China’s Screenwriters Are Finally Ditching Outdated Software (Exclusive)

WriterDuet, a professional screenwriting program that works in Mandarin, just launched in China

writerduet china
Guy Goldstein

China could become the world’s largest movie market as soon as 2017, but many of its screenwriters are still using Microsoft Word to compose scripts.

That is exactly why screenwriter and programmer Guy Goldstein decided to take his WriterDuet software to the Asian country. He saw their use of outdated and clunky software that isn’t even meant for screenwriting — not to mention the hockey-stick growth China’s movie scene has shown in recent years — as a huge opportunity. He also had a big advantage: the main piece of competing software, Final Draft, isn’t compatible with the local language.

“The market is getting bigger and bigger,” Goldstein told TheWrap. “Our competitor, Final Draft, cannot write in Chinese characters. Because of that, they didn’t have the opportunity to sell in China.”

Chinese screenwriters are finding themselves in higher demand lately, as the Middle Kingdom’s surging box office has made it a much more viable career. Chinese actors and actresses are getting raises and studios are even beginning to open their pocketbooks for behind-the-camera talent, although there’s still plenty of “sticker shock,” according to Sky Moore, a partner at Stroock & Stroock & Lavan who’s worked on several U.S.-China entertainment deals.

And in this burgeoning industry, Goldstein said a lot of the filmmakers he met were notably young and successful for their age, and tended to come from upscale backgrounds.

“There are a lot of wealthy parents who have done well to where the children have the opportunity to make films,” Goldstein said. “Some of those people turn out to be extremely talented.”

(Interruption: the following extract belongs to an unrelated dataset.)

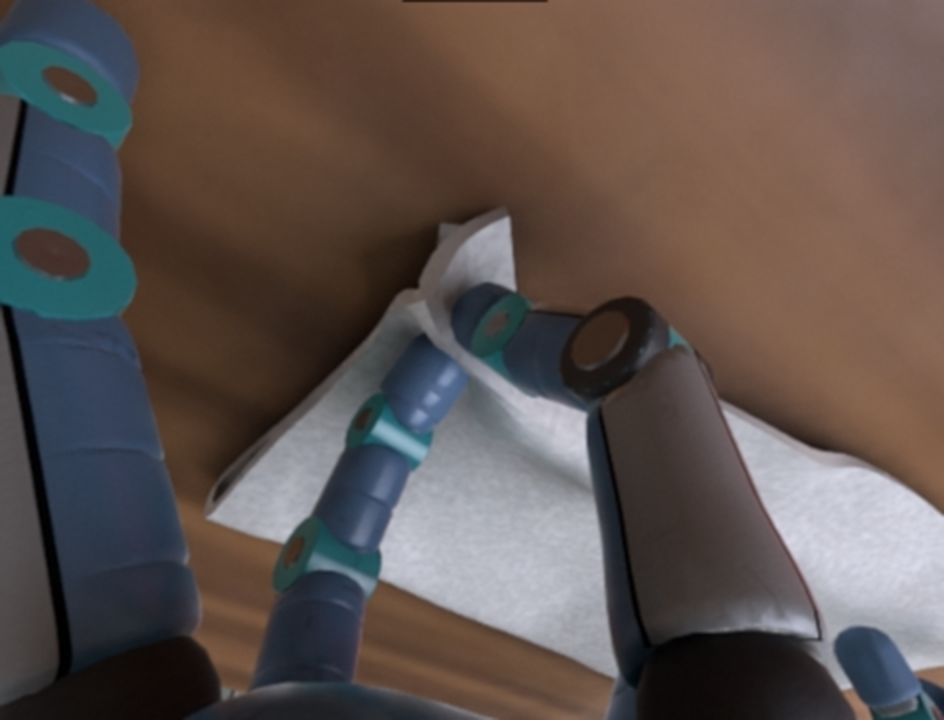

Goldstein initially developed web-based WriterDuet as a way to make collaboration easier — hence the name — and avoid emailing drafts to writing partners. He built the software from the ground up to make real-time collaboration seamless, and it eventually morphed into a full-blown standalone writing software, which he debuted at South by Southwest in 2013. There’s a limited free version, as well as a Pro version that costs $8 a month or $139 for a lifetime subscription.

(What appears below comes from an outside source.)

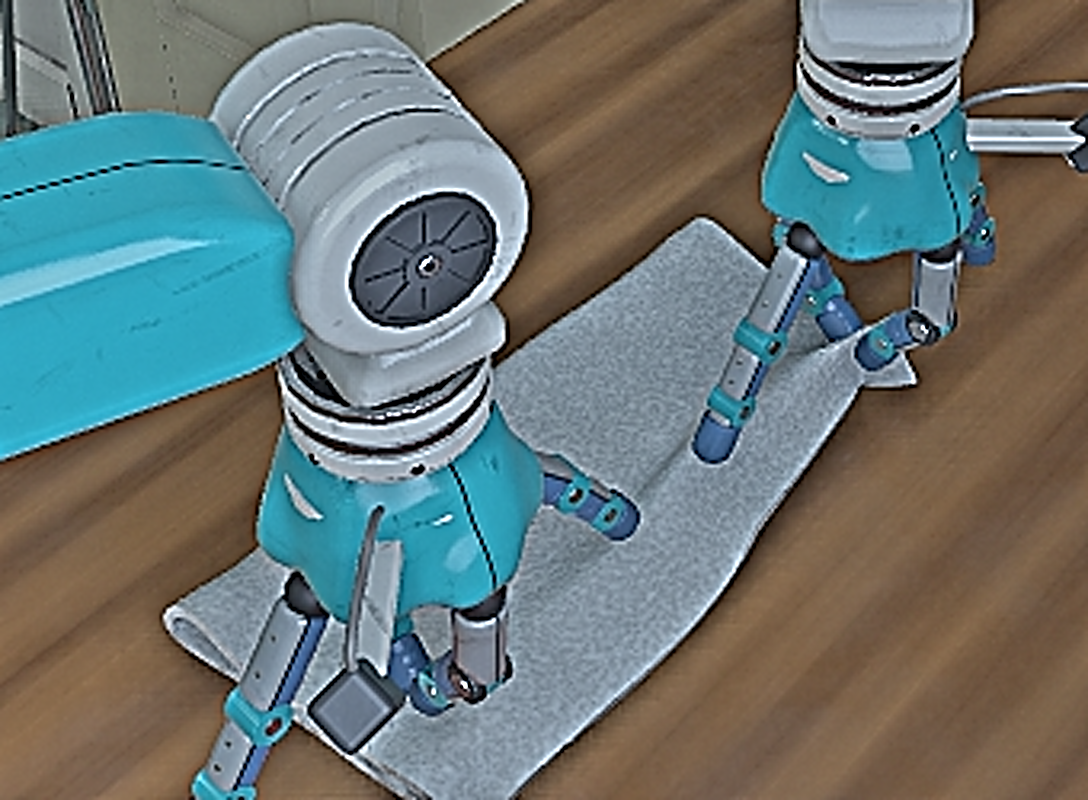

After building a substantial user base at home, the exploding film scene in China beckoned — but Goldstein knew he couldn’t go it alone.

“What it largely required was a partner in China,” Goldstein said. “In China, we needed someone on the ground who take care of things we couldn’t do — and most U.S. companies really can’t.”

That partner was CNDB Pro, which Goldstein said was the right fit because the company was run by filmmakers and is already a known quantity with relationships in the business. Goldstein said the biggest challenge in WriterDuet’s introduction to China — which happened at June’s Shanghai International Film Festival — was navigating the “Great Firewall of China,” which made the site load slower than he would have liked. He said they were able to work around that with “great partners and network solutions.”

Other than that, the reaction was overwhelmingly positive, Goldstein said.

“The largest thing we discovered is how desperate they were for this product,” he explained. “We didn’t know for sure if they were going to say they were happy with Word. But every Chinese writer we met at the festival, the only question they asked is how they could get it.”

The Chinese box office may have hit $6.8 billion last year, but its local film industry is still in relative infancy and isn’t stuck to certain habits — or comfortable with certain tools. That’s where Goldstein sees massive opportunity.

“In the U.S., we’re competing with people who have a way they’ve been working for a long time that largely works,” he said. “In China, they know they have the problem and are looking for the solution and trying new things.”